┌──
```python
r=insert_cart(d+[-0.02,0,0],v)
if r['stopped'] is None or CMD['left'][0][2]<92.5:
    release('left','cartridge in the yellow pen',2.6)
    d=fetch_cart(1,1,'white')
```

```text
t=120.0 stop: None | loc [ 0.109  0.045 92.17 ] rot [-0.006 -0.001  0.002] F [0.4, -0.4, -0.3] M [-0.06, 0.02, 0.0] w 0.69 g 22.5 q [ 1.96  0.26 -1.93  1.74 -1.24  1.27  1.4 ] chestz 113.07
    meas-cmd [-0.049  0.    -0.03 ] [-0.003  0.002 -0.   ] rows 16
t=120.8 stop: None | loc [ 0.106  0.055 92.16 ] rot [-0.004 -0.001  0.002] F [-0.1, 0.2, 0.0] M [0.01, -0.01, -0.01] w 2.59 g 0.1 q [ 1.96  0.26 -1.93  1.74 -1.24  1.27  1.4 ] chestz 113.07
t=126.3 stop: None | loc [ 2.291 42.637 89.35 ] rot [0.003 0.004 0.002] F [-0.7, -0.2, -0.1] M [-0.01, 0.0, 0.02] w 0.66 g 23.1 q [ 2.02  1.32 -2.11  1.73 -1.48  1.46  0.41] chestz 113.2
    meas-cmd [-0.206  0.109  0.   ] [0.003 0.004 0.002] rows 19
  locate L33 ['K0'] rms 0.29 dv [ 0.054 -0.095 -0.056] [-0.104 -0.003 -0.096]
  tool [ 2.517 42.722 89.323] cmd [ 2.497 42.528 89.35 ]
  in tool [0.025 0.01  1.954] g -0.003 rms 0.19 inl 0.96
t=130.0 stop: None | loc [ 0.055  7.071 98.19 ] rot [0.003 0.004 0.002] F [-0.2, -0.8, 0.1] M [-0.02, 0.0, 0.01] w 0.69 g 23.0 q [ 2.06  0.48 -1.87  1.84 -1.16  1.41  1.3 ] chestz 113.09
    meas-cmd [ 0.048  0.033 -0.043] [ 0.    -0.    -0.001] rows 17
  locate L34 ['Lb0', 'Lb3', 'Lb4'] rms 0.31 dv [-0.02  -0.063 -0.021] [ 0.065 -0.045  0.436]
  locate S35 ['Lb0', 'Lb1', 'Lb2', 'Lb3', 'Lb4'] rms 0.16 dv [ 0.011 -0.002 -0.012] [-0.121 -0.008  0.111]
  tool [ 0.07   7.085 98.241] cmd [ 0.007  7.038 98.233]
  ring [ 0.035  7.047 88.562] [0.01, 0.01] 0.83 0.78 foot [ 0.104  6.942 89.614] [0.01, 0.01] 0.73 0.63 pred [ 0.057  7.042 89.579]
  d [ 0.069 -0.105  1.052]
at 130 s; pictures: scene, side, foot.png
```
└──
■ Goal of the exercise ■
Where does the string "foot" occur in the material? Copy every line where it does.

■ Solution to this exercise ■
  ring [ 0.035  7.047 88.562] [0.01, 0.01] 0.83 0.78 foot [ 0.104  6.942 89.614] [0.01, 0.01] 0.73 0.63 pred [ 0.057  7.042 89.579]
at 130 s; pictures: scene, side, foot.png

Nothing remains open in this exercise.